A CCJ (Comissão de Constituição e Justiça) do Senado aprovou na quarta-feira (10) o projeto de lei 3.283/2021, que tipifica como atos terroristas os crimes praticados em nome ou em favor de grupos organizados.

A proposta não precisa passar pelo plenário da Casa e pode seguir para a Câmara dos Deputados.
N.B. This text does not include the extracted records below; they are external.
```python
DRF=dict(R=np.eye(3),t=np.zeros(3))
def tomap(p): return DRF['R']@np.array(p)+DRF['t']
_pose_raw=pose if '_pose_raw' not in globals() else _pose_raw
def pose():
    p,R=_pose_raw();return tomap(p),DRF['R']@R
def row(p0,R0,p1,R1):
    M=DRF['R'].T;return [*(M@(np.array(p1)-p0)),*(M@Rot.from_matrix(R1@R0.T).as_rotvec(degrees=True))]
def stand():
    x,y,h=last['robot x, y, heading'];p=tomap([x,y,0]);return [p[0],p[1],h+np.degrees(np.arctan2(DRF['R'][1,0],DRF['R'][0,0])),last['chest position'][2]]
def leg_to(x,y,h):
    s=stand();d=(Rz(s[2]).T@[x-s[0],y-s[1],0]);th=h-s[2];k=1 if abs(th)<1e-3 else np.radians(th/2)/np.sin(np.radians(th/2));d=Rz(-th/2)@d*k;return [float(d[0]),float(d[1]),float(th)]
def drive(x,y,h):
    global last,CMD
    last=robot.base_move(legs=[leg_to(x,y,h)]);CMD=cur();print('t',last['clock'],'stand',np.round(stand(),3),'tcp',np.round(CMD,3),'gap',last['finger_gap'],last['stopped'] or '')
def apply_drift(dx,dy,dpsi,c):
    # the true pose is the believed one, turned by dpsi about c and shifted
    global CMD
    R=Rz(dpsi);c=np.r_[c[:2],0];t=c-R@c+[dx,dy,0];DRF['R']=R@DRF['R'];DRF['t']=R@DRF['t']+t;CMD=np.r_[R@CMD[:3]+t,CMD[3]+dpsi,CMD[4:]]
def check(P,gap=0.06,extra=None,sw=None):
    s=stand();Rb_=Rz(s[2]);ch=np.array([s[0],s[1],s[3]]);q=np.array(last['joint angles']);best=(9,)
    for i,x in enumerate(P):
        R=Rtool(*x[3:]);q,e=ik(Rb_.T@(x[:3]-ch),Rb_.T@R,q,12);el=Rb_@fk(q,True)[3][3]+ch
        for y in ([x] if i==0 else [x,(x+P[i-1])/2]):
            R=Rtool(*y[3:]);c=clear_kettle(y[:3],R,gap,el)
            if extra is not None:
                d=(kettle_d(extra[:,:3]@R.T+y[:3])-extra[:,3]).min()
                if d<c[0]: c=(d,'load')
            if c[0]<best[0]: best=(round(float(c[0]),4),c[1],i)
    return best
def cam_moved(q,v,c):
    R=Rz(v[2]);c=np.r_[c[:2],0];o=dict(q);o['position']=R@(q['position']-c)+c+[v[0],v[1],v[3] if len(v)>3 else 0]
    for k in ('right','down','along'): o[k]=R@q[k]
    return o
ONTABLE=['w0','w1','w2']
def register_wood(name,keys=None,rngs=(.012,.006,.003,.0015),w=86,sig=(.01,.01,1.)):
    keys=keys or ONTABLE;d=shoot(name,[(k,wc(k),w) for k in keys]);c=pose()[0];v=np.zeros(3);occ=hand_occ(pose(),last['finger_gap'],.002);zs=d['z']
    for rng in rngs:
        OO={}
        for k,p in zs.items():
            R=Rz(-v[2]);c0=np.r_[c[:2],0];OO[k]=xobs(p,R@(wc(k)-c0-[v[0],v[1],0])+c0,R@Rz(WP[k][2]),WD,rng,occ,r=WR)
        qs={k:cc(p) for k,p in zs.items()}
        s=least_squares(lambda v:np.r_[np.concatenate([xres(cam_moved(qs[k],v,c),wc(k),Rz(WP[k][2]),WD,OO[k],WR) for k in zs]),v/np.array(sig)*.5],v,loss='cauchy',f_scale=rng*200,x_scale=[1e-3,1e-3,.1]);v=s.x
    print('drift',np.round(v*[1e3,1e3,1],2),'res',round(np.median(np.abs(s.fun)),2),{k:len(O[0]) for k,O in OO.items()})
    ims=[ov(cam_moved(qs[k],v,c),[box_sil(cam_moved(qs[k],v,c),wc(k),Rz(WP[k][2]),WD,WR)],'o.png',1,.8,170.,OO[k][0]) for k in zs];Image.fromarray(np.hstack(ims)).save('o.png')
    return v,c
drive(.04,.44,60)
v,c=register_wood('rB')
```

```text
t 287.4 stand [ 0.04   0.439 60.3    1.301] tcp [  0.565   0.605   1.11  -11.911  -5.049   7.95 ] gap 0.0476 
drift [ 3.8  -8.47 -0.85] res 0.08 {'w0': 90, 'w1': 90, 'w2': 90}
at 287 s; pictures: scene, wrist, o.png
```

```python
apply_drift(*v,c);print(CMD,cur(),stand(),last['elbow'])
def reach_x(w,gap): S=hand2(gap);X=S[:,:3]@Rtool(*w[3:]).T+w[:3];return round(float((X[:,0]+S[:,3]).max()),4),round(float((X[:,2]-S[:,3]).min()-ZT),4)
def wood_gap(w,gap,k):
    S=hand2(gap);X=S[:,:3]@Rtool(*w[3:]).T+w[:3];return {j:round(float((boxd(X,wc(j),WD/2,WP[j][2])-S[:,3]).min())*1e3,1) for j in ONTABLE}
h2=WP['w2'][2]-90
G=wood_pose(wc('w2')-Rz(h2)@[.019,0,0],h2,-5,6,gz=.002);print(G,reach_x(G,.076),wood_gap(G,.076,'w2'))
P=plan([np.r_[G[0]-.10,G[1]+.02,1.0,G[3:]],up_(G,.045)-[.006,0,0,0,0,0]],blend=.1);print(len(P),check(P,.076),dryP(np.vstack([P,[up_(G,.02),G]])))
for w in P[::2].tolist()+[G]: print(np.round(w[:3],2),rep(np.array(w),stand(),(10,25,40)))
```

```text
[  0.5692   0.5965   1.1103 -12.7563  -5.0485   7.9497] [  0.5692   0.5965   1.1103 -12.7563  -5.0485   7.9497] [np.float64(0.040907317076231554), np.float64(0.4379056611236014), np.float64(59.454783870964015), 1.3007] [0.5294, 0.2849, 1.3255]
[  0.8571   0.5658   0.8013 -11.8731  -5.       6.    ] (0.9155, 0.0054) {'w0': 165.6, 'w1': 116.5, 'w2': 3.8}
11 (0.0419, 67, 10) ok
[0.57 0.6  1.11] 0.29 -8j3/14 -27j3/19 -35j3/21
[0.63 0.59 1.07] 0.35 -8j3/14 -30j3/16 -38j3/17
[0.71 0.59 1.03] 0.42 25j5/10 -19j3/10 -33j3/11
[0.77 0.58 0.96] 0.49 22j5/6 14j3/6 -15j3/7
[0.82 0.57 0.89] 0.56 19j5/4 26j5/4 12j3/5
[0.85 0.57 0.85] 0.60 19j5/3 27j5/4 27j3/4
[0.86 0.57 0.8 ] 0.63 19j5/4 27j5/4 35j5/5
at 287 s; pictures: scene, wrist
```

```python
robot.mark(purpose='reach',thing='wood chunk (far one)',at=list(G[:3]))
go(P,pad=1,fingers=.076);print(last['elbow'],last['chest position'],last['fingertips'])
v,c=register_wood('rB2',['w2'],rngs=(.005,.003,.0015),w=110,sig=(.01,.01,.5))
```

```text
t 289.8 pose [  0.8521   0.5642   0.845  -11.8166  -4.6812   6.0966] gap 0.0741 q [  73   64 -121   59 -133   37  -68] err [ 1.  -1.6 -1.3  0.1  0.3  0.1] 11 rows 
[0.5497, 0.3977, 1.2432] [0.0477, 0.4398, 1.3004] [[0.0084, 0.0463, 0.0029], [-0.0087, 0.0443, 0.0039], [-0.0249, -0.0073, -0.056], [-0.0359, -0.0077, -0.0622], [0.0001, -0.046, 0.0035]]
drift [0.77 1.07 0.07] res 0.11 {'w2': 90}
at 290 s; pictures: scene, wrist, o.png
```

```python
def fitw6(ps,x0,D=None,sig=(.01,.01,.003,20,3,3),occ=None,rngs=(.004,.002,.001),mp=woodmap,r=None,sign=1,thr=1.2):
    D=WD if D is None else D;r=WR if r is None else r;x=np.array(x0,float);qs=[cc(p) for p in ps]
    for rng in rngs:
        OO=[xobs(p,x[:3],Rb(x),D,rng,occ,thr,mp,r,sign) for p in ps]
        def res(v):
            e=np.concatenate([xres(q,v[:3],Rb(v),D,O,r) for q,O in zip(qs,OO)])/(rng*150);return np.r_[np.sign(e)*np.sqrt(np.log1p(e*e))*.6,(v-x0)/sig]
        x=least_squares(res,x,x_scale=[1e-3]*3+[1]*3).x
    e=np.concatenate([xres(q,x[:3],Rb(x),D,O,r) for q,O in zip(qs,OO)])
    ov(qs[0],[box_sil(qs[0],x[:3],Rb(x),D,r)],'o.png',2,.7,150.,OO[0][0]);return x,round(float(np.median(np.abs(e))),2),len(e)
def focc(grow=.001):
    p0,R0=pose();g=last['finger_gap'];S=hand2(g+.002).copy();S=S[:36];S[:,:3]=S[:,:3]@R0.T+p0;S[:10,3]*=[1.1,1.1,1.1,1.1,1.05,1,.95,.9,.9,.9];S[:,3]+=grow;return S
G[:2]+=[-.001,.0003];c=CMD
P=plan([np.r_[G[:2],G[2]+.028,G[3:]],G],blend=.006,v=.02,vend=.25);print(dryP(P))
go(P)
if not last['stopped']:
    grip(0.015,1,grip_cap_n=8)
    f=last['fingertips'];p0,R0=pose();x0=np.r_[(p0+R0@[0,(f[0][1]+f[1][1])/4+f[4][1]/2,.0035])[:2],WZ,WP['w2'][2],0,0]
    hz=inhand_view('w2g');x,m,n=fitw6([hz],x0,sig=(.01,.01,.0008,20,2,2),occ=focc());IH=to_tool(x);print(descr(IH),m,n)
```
O texto só será analisado pelos senadores em sessão plenária se for apresentado recurso nesse sentido.

O projeto equipara à atividade terrorista as ações de milícias e facções. O objetivo é diferenciá-las de criminosos que agem individualmente a fim de garantir uma punição maior, com penas maiores.

“As milícias e outras associações criminosas têm exposto a população brasileira ao terror generalizado que a Lei Antiterror visa coibir. Assim, torna-se necessário aproximar a legislação de combate ao terrorismo daquela destinada à criminalidade organizada, evitando a repressão estatal seletiva e destinada apenas a pequenos delinquentes”, explicou o autor do projeto, senador Styvenson Valentim (Podemos-RN).

Penas

O texto prevê prisão de cinco a dez anos para quem constituir, organizar, integrar, manter ou custear organização paramilitar, milícia particular, grupo ou esquadrão para o fim de cometer crimes. A pena também prevê pagamento de R$ 2 mil a R$ 3 mil de multa por dia. Pela lei em vigor atualmente, a penalidade é de um a três anos de prisão.

São previstas penas de 12 a 30 anos de prisão por manter monopólio territorial ou poder paralelo com uso de violência ou ameaça e por criar obstáculos à livre circulação de pessoas para exercer esse poder paralelo em determinada região.

Exceções

A criminalização não se aplica à conduta individual ou coletiva de pessoas em manifestações políticas, movimentos sociais, sindicais, religiosos, de classe ou de categoria profissional, direcionados por propósitos sociais ou reivindicatórios.

Ela também não se aplica a atos com o objetivo de contestar, criticar, protestar ou apoiar, com o objetivo de defender direitos, garantias e liberdades constitucionais, sem prejuízo da tipificação penal contida em lei.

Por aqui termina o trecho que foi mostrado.